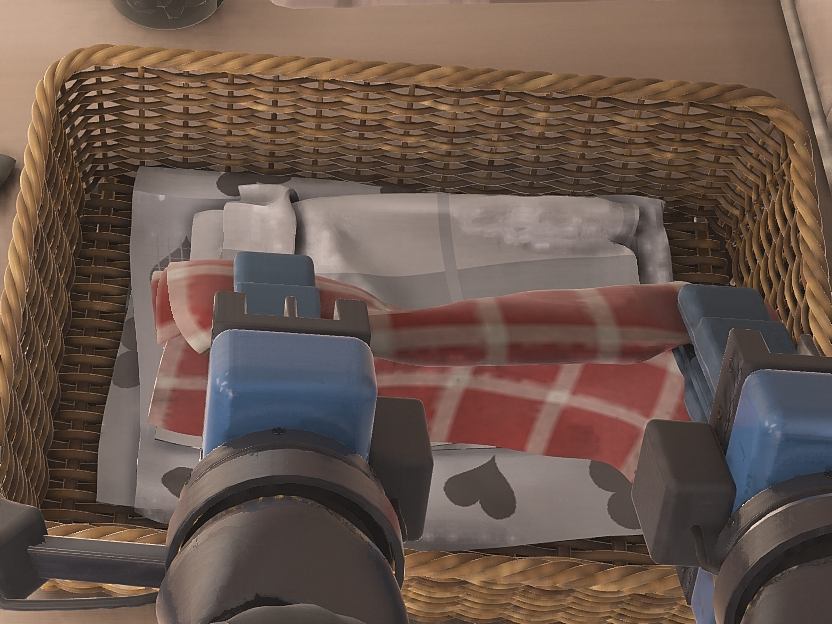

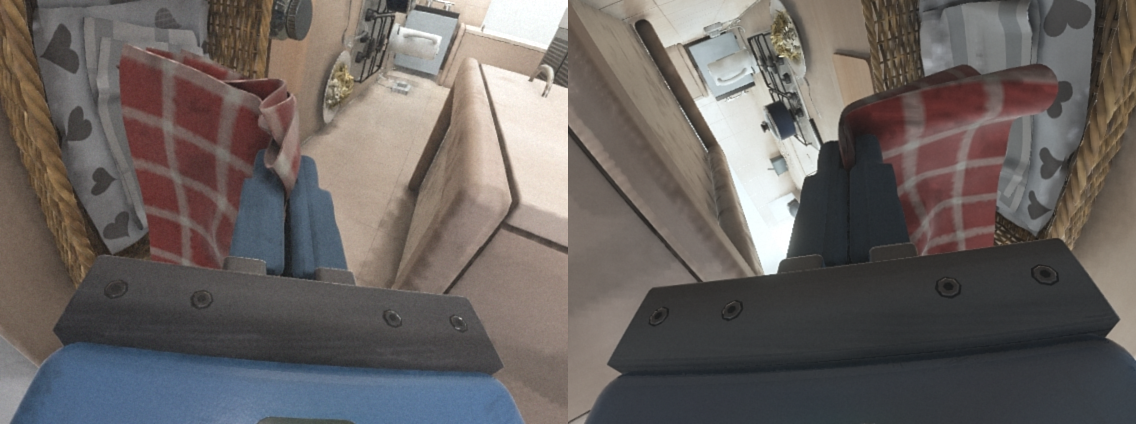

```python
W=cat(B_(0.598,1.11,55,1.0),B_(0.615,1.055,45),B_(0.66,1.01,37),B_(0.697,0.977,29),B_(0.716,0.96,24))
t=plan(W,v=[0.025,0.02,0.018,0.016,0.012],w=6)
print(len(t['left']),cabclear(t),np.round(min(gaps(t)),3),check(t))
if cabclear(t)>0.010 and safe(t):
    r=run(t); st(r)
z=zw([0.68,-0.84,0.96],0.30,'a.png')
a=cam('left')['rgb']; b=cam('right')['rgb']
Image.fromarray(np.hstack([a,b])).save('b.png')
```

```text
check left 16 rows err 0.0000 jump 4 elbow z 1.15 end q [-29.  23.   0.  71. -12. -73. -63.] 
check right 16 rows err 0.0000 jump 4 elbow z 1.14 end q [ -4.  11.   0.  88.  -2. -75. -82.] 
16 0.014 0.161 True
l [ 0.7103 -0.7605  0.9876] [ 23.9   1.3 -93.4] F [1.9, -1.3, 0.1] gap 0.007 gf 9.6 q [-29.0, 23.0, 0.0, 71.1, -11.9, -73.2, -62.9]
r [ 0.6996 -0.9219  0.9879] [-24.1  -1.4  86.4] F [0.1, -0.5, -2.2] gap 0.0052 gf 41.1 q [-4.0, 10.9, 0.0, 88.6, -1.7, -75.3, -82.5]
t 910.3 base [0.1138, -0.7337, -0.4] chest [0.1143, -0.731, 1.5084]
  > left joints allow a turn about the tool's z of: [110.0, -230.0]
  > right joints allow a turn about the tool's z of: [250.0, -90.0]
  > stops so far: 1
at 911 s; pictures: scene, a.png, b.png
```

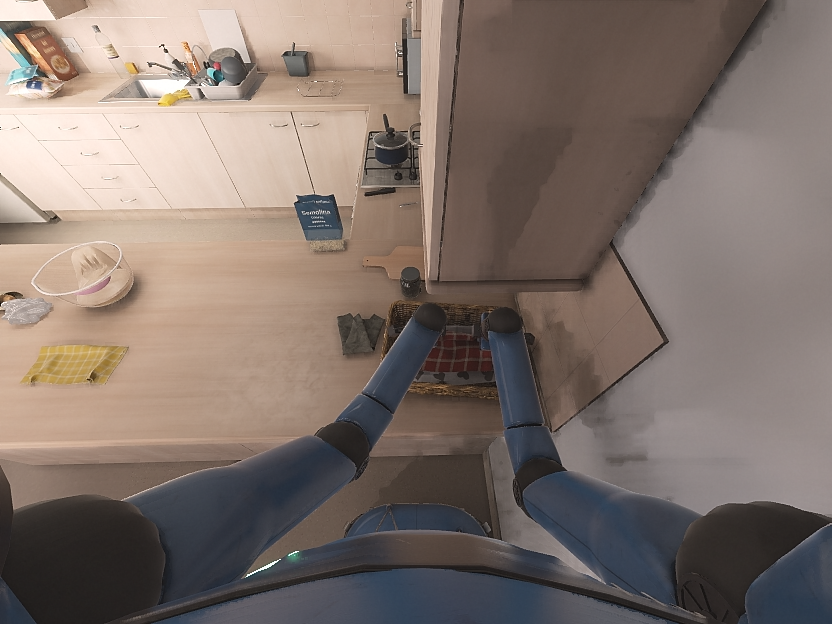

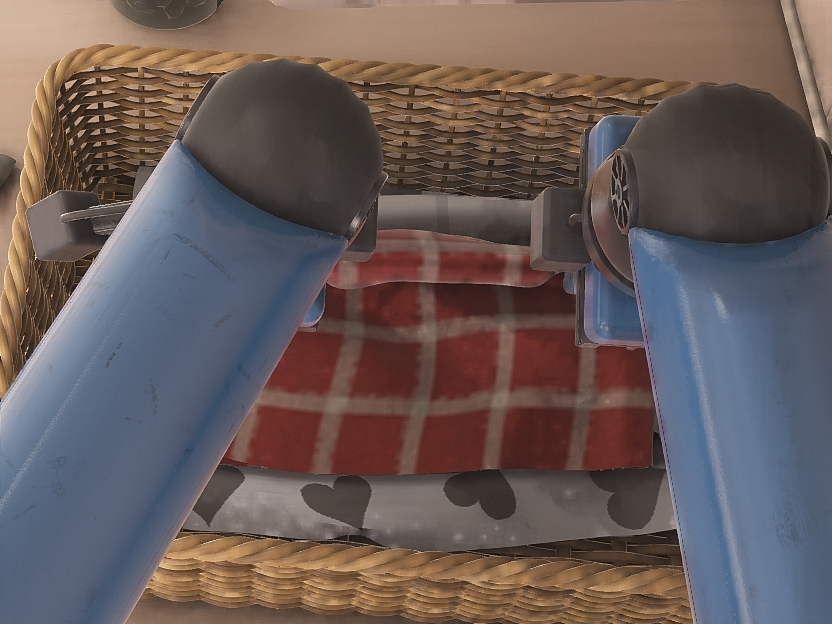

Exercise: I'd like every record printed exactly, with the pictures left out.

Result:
```python
W=cat(B_(0.598,1.11,55,1.0),B_(0.615,1.055,45),B_(0.66,1.01,37),B_(0.697,0.977,29),B_(0.716,0.96,24))
t=plan(W,v=[0.025,0.02,0.018,0.016,0.012],w=6)
print(len(t['left']),cabclear(t),np.round(min(gaps(t)),3),check(t))
if cabclear(t)>0.010 and safe(t):
    r=run(t); st(r)
z=zw([0.68,-0.84,0.96],0.30,'a.png')
a=cam('left')['rgb']; b=cam('right')['rgb']
Image.fromarray(np.hstack([a,b])).save('b.png')
```

```text
check left 16 rows err 0.0000 jump 4 elbow z 1.15 end q [-29.  23.   0.  71. -12. -73. -63.] 
check right 16 rows err 0.0000 jump 4 elbow z 1.14 end q [ -4.  11.   0.  88.  -2. -75. -82.] 
16 0.014 0.161 True
l [ 0.7103 -0.7605  0.9876] [ 23.9   1.3 -93.4] F [1.9, -1.3, 0.1] gap 0.007 gf 9.6 q [-29.0, 23.0, 0.0, 71.1, -11.9, -73.2, -62.9]
r [ 0.6996 -0.9219  0.9879] [-24.1  -1.4  86.4] F [0.1, -0.5, -2.2] gap 0.0052 gf 41.1 q [-4.0, 10.9, 0.0, 88.6, -1.7, -75.3, -82.5]
t 910.3 base [0.1138, -0.7337, -0.4] chest [0.1143, -0.731, 1.5084]
  > left joints allow a turn about the tool's z of: [110.0, -230.0]
  > right joints allow a turn about the tool's z of: [250.0, -90.0]
  > stops so far: 1
at 911 s; pictures: scene, a.png, b.png
```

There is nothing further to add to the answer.